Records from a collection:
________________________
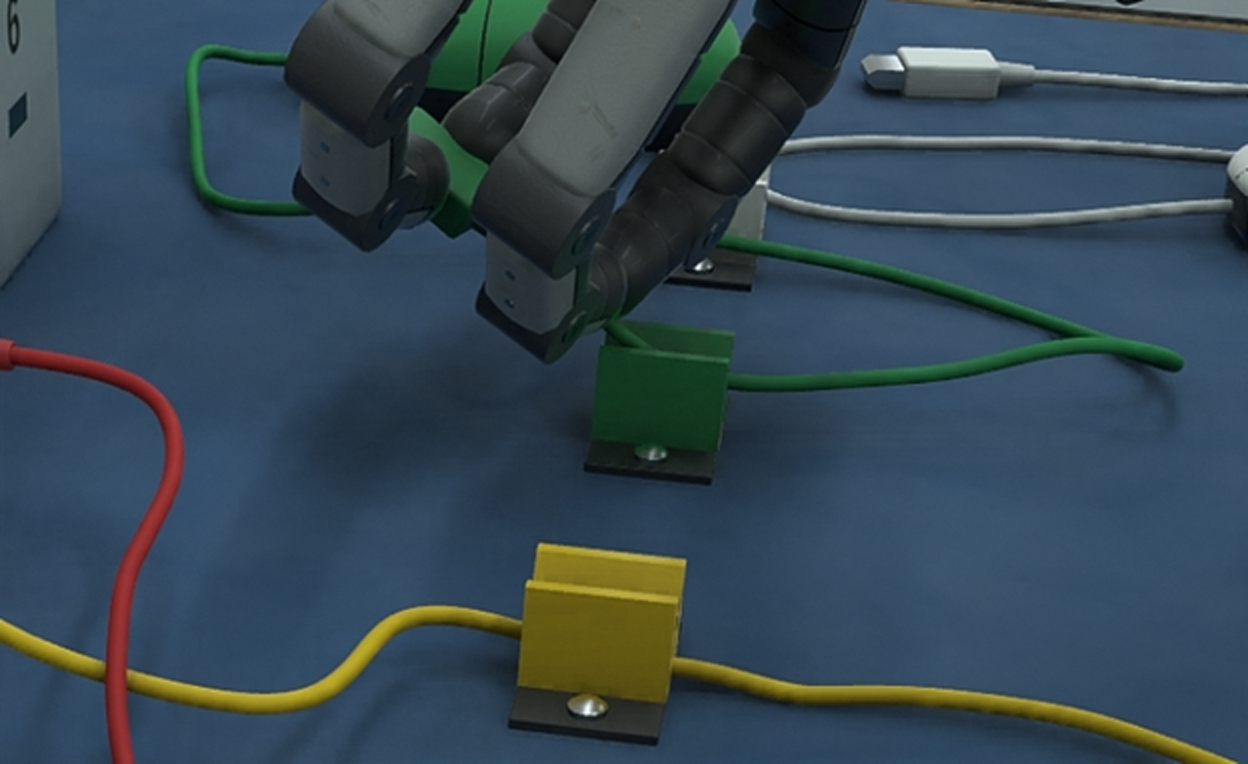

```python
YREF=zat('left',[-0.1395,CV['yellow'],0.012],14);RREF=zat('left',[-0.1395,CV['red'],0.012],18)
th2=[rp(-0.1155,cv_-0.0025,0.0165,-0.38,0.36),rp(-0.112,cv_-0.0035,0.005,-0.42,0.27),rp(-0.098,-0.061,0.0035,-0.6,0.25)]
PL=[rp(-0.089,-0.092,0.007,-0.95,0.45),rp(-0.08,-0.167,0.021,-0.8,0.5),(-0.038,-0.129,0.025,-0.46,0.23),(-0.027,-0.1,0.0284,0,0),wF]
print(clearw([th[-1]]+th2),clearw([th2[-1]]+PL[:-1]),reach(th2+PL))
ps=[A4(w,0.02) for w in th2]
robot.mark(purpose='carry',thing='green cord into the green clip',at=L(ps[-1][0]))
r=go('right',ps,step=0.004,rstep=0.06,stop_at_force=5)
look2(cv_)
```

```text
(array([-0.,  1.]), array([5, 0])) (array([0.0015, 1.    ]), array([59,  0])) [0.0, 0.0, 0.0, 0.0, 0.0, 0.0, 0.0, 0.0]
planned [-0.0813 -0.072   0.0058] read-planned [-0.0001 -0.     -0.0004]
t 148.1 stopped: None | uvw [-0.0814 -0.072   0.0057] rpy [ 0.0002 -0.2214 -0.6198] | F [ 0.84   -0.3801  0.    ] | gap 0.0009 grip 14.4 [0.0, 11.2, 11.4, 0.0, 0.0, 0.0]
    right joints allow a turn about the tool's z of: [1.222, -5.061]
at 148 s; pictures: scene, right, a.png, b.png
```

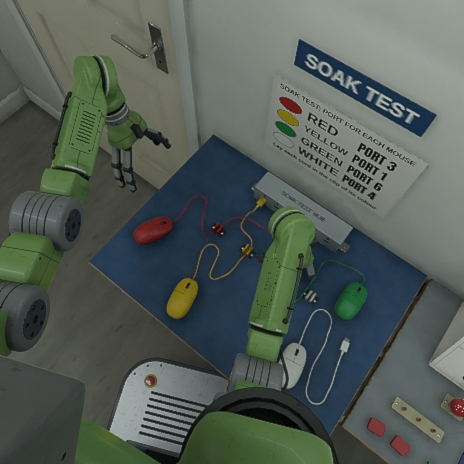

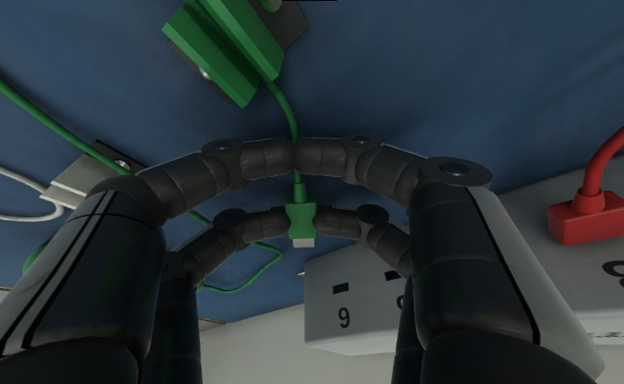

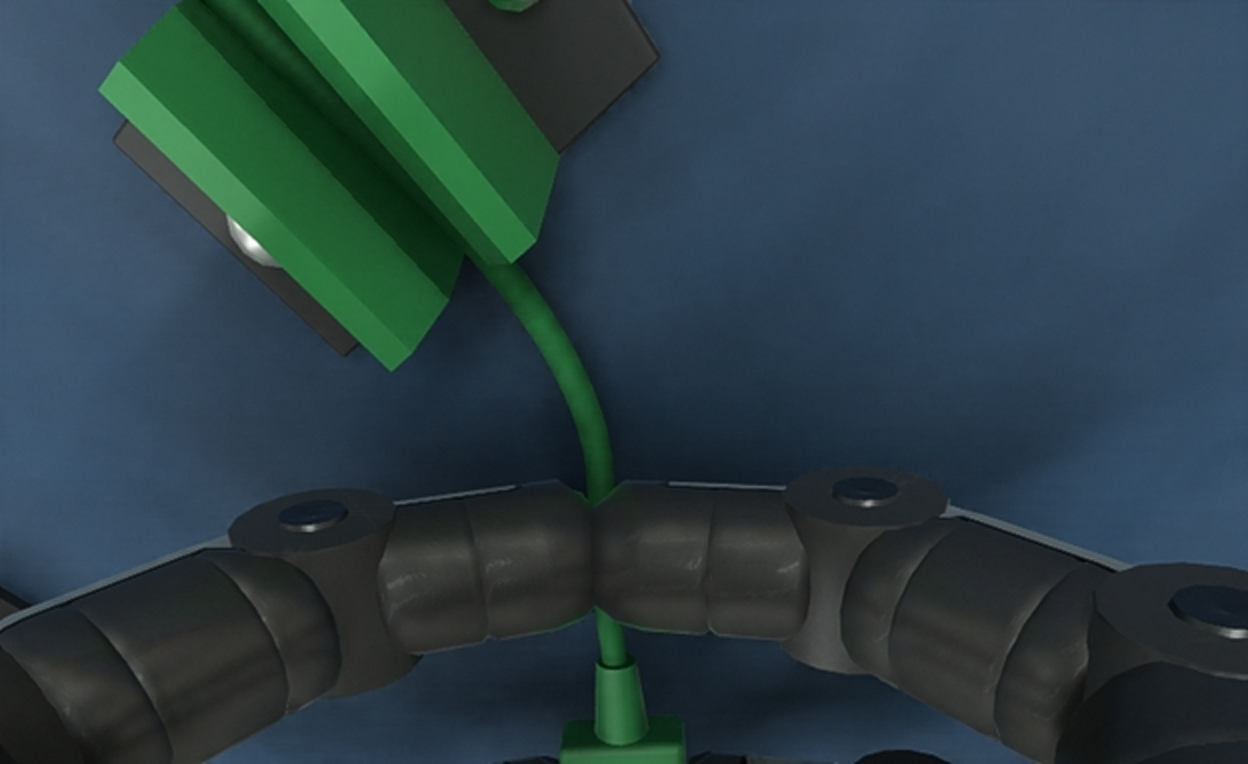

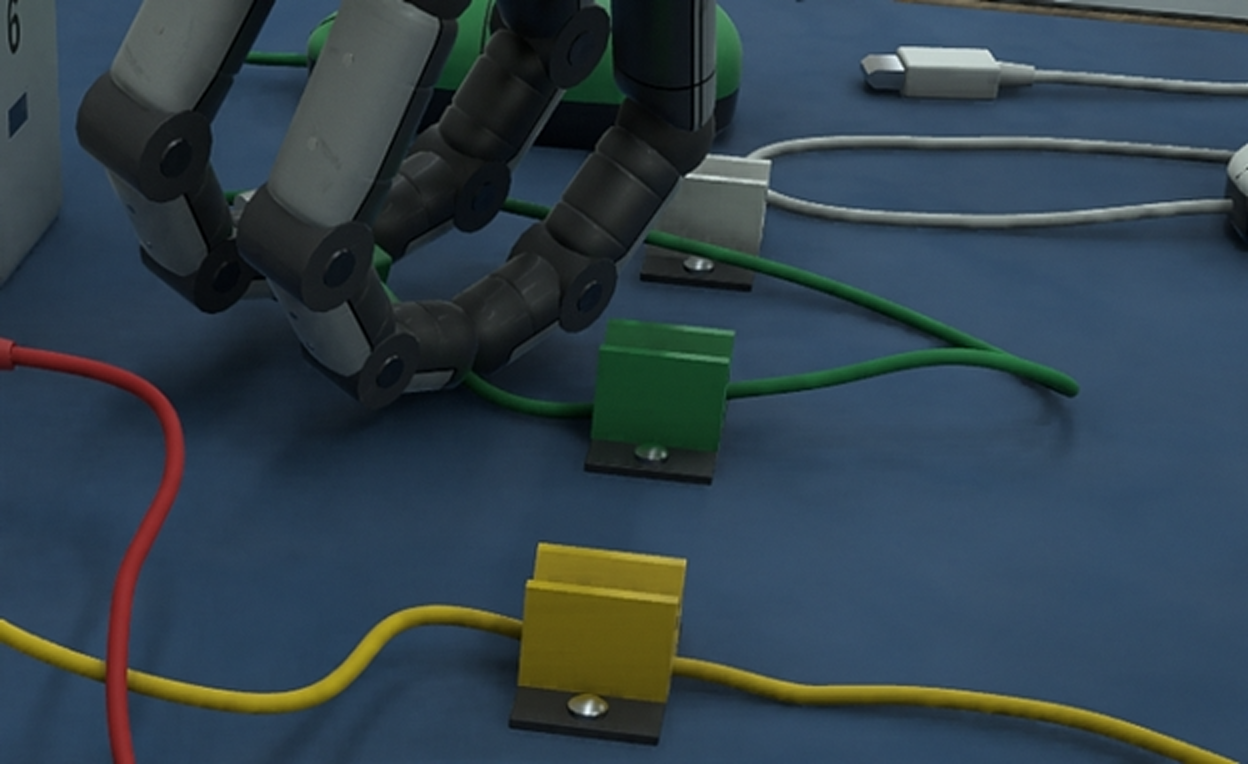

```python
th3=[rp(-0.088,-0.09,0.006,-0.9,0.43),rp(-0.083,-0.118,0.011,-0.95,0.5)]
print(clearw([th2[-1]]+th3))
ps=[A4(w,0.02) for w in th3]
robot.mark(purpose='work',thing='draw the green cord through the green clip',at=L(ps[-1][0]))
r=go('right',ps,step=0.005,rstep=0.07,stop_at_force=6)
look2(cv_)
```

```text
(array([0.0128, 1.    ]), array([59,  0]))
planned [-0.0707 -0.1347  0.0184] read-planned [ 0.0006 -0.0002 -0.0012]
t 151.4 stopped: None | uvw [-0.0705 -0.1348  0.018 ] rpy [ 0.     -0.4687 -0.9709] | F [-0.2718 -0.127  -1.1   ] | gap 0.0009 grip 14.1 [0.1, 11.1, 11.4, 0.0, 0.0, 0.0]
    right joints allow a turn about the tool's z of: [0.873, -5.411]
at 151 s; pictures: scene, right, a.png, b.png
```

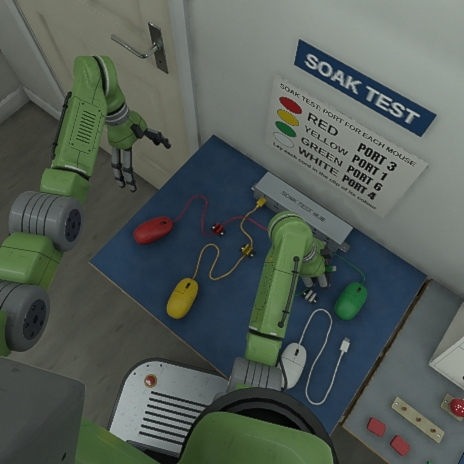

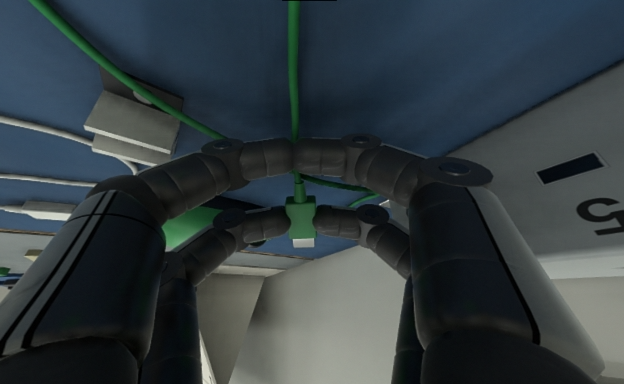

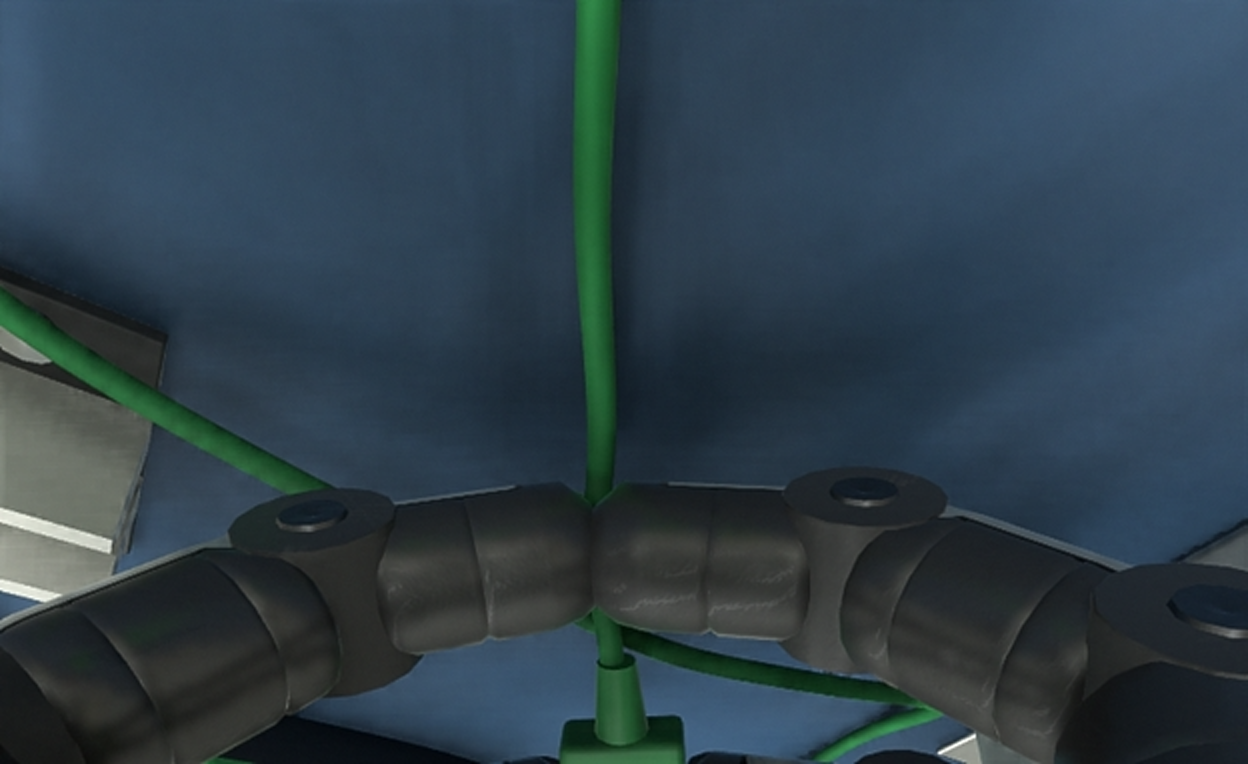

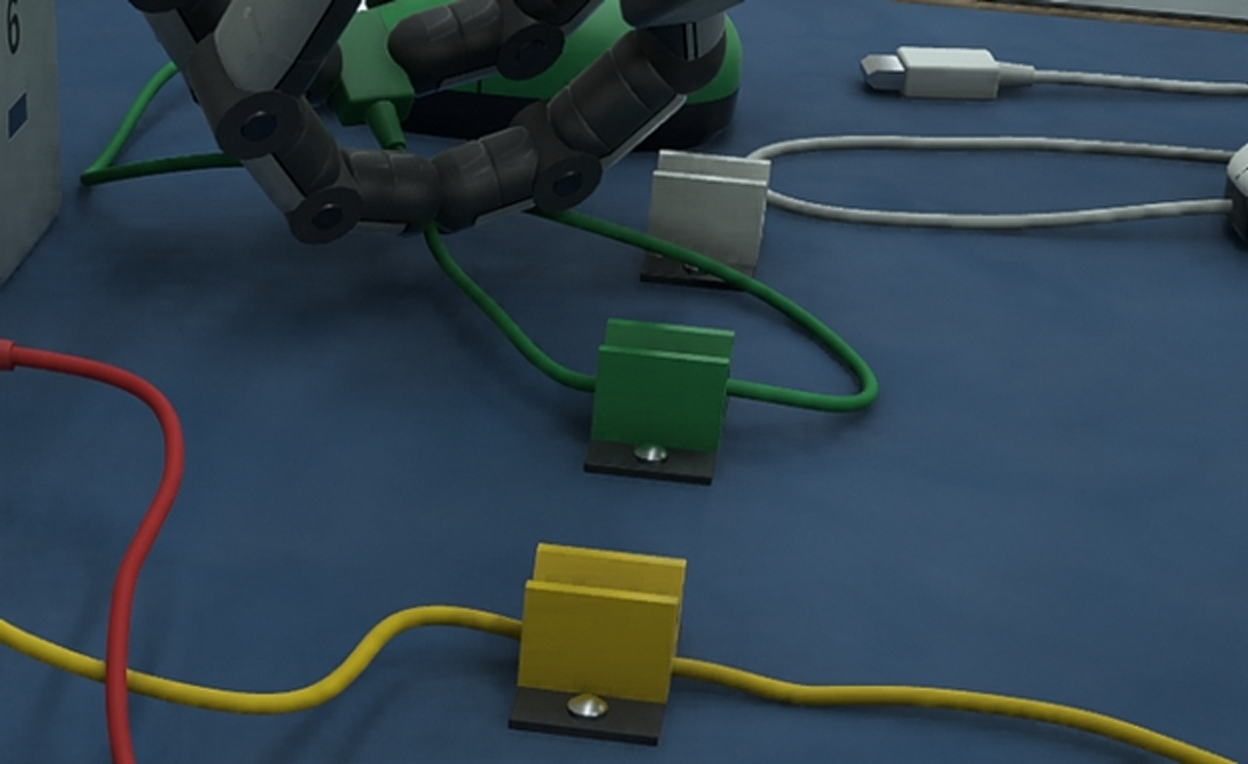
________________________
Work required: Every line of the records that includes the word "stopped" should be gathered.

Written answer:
t 148.1 stopped: None | uvw [-0.0814 -0.072   0.0057] rpy [ 0.0002 -0.2214 -0.6198] | F [ 0.84   -0.3801  0.    ] | gap 0.0009 grip 14.4 [0.0, 11.2, 11.4, 0.0, 0.0, 0.0]
t 151.4 stopped: None | uvw [-0.0705 -0.1348  0.018 ] rpy [ 0.     -0.4687 -0.9709] | F [-0.2718 -0.127  -1.1   ] | gap 0.0009 grip 14.1 [0.1, 11.1, 11.4, 0.0, 0.0, 0.0]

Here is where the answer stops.